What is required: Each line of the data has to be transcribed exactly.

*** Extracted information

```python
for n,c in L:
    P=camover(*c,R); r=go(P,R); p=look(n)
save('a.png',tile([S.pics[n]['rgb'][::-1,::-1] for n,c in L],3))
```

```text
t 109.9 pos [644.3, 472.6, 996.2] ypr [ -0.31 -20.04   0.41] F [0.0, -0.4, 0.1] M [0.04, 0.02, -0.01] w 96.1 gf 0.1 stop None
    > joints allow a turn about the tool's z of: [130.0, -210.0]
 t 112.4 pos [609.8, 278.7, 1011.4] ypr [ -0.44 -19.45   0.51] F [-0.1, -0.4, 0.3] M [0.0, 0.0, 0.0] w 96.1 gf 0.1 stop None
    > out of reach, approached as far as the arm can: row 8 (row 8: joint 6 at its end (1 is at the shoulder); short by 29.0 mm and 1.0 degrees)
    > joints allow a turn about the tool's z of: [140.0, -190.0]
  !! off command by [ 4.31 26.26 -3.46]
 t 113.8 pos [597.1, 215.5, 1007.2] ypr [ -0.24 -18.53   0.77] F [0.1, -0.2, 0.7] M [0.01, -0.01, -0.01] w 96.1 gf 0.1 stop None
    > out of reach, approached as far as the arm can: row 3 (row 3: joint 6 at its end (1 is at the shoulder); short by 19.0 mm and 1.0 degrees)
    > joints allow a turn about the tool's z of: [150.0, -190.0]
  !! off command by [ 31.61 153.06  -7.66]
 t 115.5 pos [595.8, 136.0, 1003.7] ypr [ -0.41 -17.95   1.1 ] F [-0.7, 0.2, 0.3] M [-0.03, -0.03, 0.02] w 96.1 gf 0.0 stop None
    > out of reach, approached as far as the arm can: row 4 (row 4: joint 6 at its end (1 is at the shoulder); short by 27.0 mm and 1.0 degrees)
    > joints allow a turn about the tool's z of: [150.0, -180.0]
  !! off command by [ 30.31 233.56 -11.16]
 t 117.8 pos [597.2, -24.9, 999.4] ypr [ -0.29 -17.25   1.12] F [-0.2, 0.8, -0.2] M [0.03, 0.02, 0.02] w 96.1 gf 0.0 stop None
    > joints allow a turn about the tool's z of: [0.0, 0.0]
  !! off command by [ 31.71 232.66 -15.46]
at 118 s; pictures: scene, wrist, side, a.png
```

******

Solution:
```python
for n,c in L:
    P=camover(*c,R); r=go(P,R); p=look(n)
save('a.png',tile([S.pics[n]['rgb'][::-1,::-1] for n,c in L],3))
```

```text
t 109.9 pos [644.3, 472.6, 996.2] ypr [ -0.31 -20.04   0.41] F [0.0, -0.4, 0.1] M [0.04, 0.02, -0.01] w 96.1 gf 0.1 stop None
    > joints allow a turn about the tool's z of: [130.0, -210.0]
 t 112.4 pos [609.8, 278.7, 1011.4] ypr [ -0.44 -19.45   0.51] F [-0.1, -0.4, 0.3] M [0.0, 0.0, 0.0] w 96.1 gf 0.1 stop None
    > out of reach, approached as far as the arm can: row 8 (row 8: joint 6 at its end (1 is at the shoulder); short by 29.0 mm and 1.0 degrees)
    > joints allow a turn about the tool's z of: [140.0, -190.0]
  !! off command by [ 4.31 26.26 -3.46]
 t 113.8 pos [597.1, 215.5, 1007.2] ypr [ -0.24 -18.53   0.77] F [0.1, -0.2, 0.7] M [0.01, -0.01, -0.01] w 96.1 gf 0.1 stop None
    > out of reach, approached as far as the arm can: row 3 (row 3: joint 6 at its end (1 is at the shoulder); short by 19.0 mm and 1.0 degrees)
    > joints allow a turn about the tool's z of: [150.0, -190.0]
  !! off command by [ 31.61 153.06  -7.66]
 t 115.5 pos [595.8, 136.0, 1003.7] ypr [ -0.41 -17.95   1.1 ] F [-0.7, 0.2, 0.3] M [-0.03, -0.03, 0.02] w 96.1 gf 0.0 stop None
    > out of reach, approached as far as the arm can: row 4 (row 4: joint 6 at its end (1 is at the shoulder); short by 27.0 mm and 1.0 degrees)
    > joints allow a turn about the tool's z of: [150.0, -180.0]
  !! off command by [ 30.31 233.56 -11.16]
 t 117.8 pos [597.2, -24.9, 999.4] ypr [ -0.29 -17.25   1.12] F [-0.2, 0.8, -0.2] M [0.03, 0.02, 0.02] w 96.1 gf 0.0 stop None
    > joints allow a turn about the tool's z of: [0.0, 0.0]
  !! off command by [ 31.71 232.66 -15.46]
at 118 s; pictures: scene, wrist, side, a.png
```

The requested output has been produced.